OpenAI has announced the availability of a framework allowing robots to learn by imitating what they are given to see. Generally, for a system to be able to master the various facets of a task and run it without problems, it requires learning tests on a broad range of samples. OpenAI, therefore, wanted to go even faster in learning by allowing robots to learn as human beings do.

This gave rise to the “one-shot imitation learning” framework. With this algorithm, a human can communicate to a robot how to perform a new task after executing it in a virtual reality environment. And from a single demonstration, the robot can perform the same task from an arbitrary initial configuration.

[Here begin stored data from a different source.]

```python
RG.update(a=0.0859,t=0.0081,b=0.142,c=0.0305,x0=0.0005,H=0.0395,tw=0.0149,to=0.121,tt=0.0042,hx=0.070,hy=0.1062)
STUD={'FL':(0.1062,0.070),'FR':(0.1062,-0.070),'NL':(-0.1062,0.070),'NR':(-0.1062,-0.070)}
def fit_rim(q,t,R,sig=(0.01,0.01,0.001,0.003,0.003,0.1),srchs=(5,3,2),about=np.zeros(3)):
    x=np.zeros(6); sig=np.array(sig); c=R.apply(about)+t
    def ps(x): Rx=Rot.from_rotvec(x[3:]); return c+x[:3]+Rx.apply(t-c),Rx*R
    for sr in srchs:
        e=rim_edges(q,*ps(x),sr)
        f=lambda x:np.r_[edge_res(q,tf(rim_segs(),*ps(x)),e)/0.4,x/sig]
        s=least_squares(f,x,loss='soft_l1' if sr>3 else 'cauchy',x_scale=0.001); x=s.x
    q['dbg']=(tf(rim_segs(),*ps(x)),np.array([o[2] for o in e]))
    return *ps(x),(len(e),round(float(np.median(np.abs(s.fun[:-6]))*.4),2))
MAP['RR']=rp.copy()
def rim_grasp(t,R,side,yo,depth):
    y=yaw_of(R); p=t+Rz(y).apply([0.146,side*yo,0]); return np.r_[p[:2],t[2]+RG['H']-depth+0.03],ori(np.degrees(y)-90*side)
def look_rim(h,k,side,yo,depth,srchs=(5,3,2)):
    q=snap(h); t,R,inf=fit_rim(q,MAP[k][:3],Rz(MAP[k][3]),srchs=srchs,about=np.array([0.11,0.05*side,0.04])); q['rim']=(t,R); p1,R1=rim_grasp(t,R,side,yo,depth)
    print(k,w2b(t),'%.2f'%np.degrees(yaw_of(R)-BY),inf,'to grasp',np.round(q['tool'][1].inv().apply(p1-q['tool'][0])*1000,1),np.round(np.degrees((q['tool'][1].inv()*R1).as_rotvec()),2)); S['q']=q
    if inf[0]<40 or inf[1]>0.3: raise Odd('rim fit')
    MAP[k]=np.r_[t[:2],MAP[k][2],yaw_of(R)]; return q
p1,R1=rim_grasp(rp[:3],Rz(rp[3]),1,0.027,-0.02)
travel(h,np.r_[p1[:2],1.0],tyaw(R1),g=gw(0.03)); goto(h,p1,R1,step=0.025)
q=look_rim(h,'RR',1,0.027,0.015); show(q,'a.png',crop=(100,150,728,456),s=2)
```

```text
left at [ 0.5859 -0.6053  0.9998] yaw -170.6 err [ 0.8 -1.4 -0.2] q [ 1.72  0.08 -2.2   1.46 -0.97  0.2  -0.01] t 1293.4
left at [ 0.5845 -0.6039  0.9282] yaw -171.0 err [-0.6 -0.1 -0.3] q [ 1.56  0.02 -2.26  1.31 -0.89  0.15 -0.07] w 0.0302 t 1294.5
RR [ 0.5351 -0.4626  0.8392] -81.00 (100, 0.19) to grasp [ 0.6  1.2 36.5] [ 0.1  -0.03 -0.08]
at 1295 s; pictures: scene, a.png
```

Thus one can construct a policy by learning imitation or reinforcement to stack blocks in towers of 3. But with this new algorithm, researchers have succeeded in designing policies that are not specific to a particular task, but rather can be used by a robot to know what to do in a new situation of a task.

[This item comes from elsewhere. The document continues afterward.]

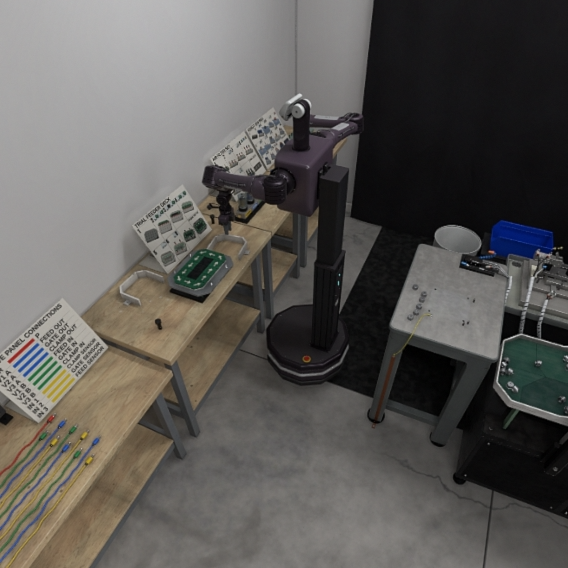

In the above video, OpenAI has a demonstration of the formation of a policy that solves a different instance of the same task with as a learning data the simulation observed on another demonstration.

To stack the blocks, the robot uses an algorithm supported by two neural networks, namely a vision network and an imitation network. The vision array acquires the desired capabilities by recording hundreds of simulated images in a task with different lighting, texture, and object disturbances. The imitation network observes a demonstration, milking, reduces the trajectory of the moving objects and then accomplishes the intention starting with blocks arranged differently.

Below the imitation network, it has a process called “Soft Attention” that deals with both the different steps and actions as well as the appropriate blocks to be used in stacking and also the components of the vector specifying the locations of the various blocks in the environment.

The researchers explain that for the robot to learn a robust policy, a modest amount of noise has been introduced into the results of the script policy. This allowed the robot to perform its task properly even when things go wrong. Without the injection of this noise, the robot would not have been able to generalize what he learned by observing a specific task.

Finally, it should be noted that although the “one-shot imitation learning” algorithm was used to teach a robot to move blocks of colored cubes, it can also be used for other tasks.